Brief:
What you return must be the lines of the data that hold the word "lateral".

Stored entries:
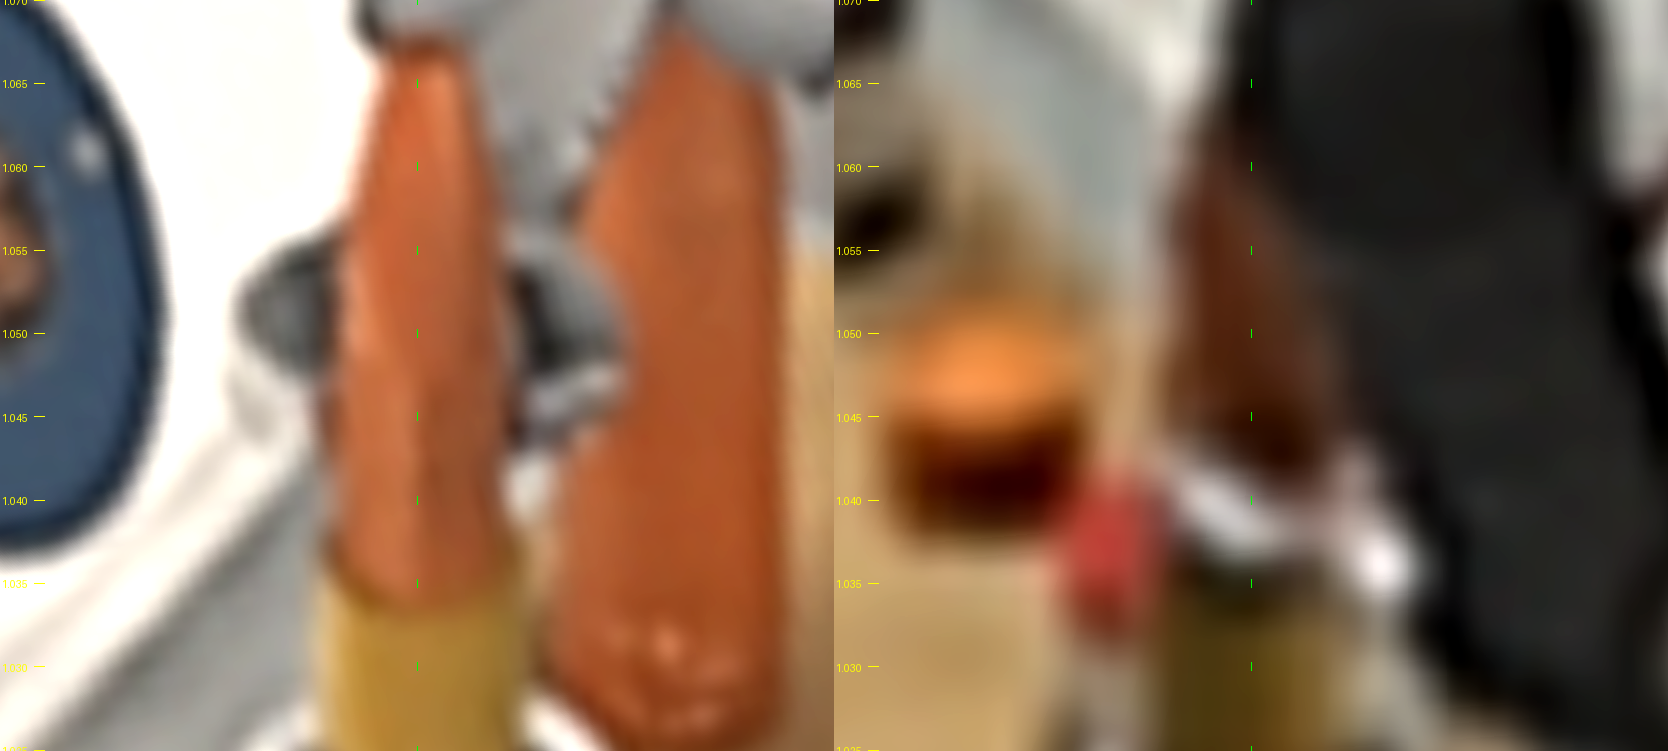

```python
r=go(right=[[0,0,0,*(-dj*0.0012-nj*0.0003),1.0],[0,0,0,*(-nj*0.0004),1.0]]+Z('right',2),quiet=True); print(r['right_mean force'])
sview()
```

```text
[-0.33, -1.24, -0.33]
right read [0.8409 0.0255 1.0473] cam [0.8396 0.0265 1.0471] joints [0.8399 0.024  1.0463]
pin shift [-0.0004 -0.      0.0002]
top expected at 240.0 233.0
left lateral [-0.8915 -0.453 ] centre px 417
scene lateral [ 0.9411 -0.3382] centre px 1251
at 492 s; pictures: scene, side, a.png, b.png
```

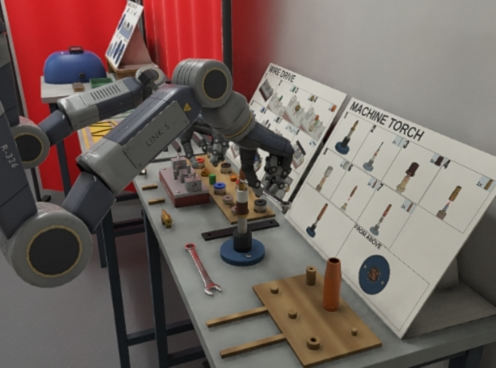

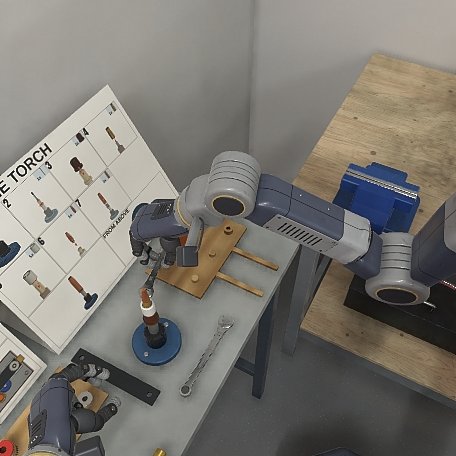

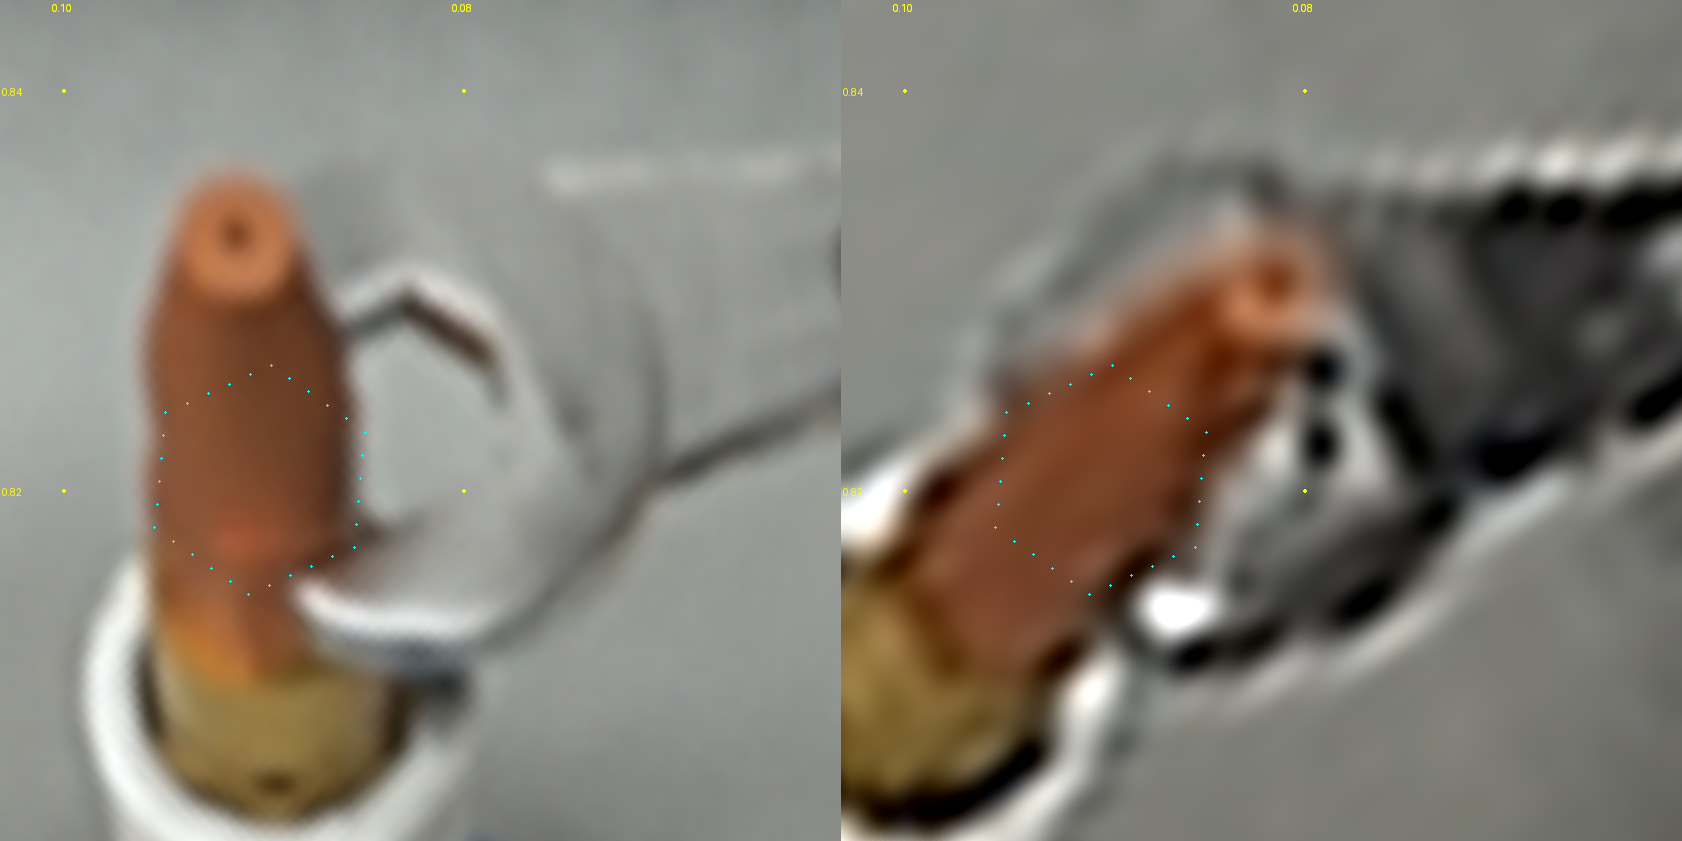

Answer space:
left lateral [-0.8915 -0.453 ] centre px 417
scene lateral [ 0.9411 -0.3382] centre px 1251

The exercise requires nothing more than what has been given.